За Карповкой – особняк под итальянскую виллу. Всё гуще деревьев по проспекту. У Лопухинской – тополя. В каком хорошем месте она живёт.
Весело от скачки. Весело, что встретимся сейчас.
Свернули. По Песочной набережной. Справа – искоричнево-чёрная вода Малой Невки, слева – усадьбы, дачи, огни в глубине садов. А вот и скромный серый дом с шероховатыми стенами (тоже мода), над входом – 1914. Сколько же строили перед войной! Где б мы уже были без войны!
Снаружи прост, а внутри – необычный: вместо лестничной клетки – ротонда, и лестница – винтом по стене, а на втором этаже – круговые хоры и уже оттуда квартиры.
И какая же в ногах молодость гимназическая, и какая в сердце лёгкость! Где же та безысходная мрачность стольких месяцев, где та тяжесть, которую еле довёз, еле выгрузил вчера в шингарёвской квартире? Отчего всё так взлетает обновлённо? Чудо.
Как рассказывал вагонный спутник, Фёдор, эта смесь – удивления, радости и боязни: как от женской любви бьёт пламя в лицо. Георгий ему почти не поверил (или позавидовал – бывает же!), а вот – и себе досталось! Било прямо в лицо, не защититься, и защищаться не хочется.
Нежно коснулся податливой костяной пуговки звонка. Едва не зажмурился на открывшуюся дверь, чтоб не ослепнуть.
Она!
Выше вчерашнего? Нет, такая же трогательно маленькая, узкая. Букетом закрыло её всю. Рука без веса, кожа чуть смугла.
Состояние: когда разладилось, и слышишь – не разумеешь, не хватает слуха и внимания совместить, может вспомнишь потом, а то – переспросишь невпопад.
И вот уже – большая комната. Кабинет? Стола – и не видно, под косыми падающими книжными стопами. Бумаги, бумаги. Полки с книгами. Крупная икона святой Ольги – но не в углу наверху, а на стенной плоскости, посередине, без лампады, как и не икона, а картина. А на полочках – во множестве почему-то игрушки, безделушки, крашеные и некрашеные: Иван-Царевич на сером волке, бой со Змеем-Горынычем, золоторогие бараны в людской одежде с кружевами, не успевает охватывать глаз.
А что-то! что-то вчерашнее – не нарушилось, тут! Неуловимо: здесь! Удивительно, ни слова прямого, а – так…
Всего было наставлено и навешано, легче заметить, чего на стенах нет: обычного у всех везде множества фотографий, каждая в своей рамке или десятками в группе. Нетипичная комната. Ещё картина: на ночном лугу сидит какой-то ручьебородый старик с рожками и могучими голыми плечами.
От самого взбега по лестнице как не ухвачены были связные фразы, так и в следующих сбой, и мысли перетревожены, как бывает в ошеломительную боевую минуту, и не успеваешь расставить на места, а говоримое – покатилось, покатилось… Хозяйка и гость ещё не успели сесть, Воротынцев задержался на провинциальном пейзаже, не по выбору, без смысла: луга от реки и за ними маленький городок. Ольда Орестовна стала объяснять, и это первое, что Воротынцев стал усваивать ясно: то – Макарьев на Унже, где она родилась и выросла, где сосланный отец её, доктор философии Гёттингена, стал уездным предводителем дворянства.

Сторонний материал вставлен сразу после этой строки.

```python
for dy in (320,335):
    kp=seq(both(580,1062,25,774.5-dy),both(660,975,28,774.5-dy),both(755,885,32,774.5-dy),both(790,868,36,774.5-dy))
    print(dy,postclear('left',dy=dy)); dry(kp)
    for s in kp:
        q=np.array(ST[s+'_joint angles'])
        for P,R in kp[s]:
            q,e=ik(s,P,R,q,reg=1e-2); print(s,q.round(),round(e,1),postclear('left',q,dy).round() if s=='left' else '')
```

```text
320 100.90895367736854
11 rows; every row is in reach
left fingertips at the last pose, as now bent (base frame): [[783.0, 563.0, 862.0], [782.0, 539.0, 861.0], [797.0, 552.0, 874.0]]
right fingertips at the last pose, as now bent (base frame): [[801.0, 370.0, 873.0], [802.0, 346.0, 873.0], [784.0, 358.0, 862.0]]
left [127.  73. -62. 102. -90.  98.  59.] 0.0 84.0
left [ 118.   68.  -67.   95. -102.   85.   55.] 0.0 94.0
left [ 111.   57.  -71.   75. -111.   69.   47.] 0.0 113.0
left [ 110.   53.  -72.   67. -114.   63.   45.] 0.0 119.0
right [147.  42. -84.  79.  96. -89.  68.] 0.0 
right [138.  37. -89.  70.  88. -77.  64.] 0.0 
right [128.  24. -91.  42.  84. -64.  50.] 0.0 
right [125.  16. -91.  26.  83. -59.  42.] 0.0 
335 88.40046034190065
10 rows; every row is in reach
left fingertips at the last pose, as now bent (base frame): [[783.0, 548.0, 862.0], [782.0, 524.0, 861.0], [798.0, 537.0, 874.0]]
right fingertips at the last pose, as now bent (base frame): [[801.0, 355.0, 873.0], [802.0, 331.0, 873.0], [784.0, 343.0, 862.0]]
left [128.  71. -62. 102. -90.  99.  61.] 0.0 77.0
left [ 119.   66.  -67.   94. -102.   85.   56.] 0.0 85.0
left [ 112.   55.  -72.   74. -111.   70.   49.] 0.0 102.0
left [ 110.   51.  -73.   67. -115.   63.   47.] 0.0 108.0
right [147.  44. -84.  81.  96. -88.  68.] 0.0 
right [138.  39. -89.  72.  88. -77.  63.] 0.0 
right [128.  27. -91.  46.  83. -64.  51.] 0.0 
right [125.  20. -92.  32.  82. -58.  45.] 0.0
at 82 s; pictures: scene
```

Но сама же прервала своё объяснение, довернулась к нему от макарьевского пейзажа (Воротынцев видел и не видел, он ещё смотрел на пейзаж: если сослан, то как же тогда предводитель?…) – подняла руку, невесомо положила ему на плечо, на край погона, ближе к шее, и звучно, полно сказала:
– Боже, какое счастье, что есть ещё у нас такие люди, как вы!
Сказала не стеснённо, не скороговоркой, не украдкой, но как бы награждая его высоким орденом, на ленте через шею.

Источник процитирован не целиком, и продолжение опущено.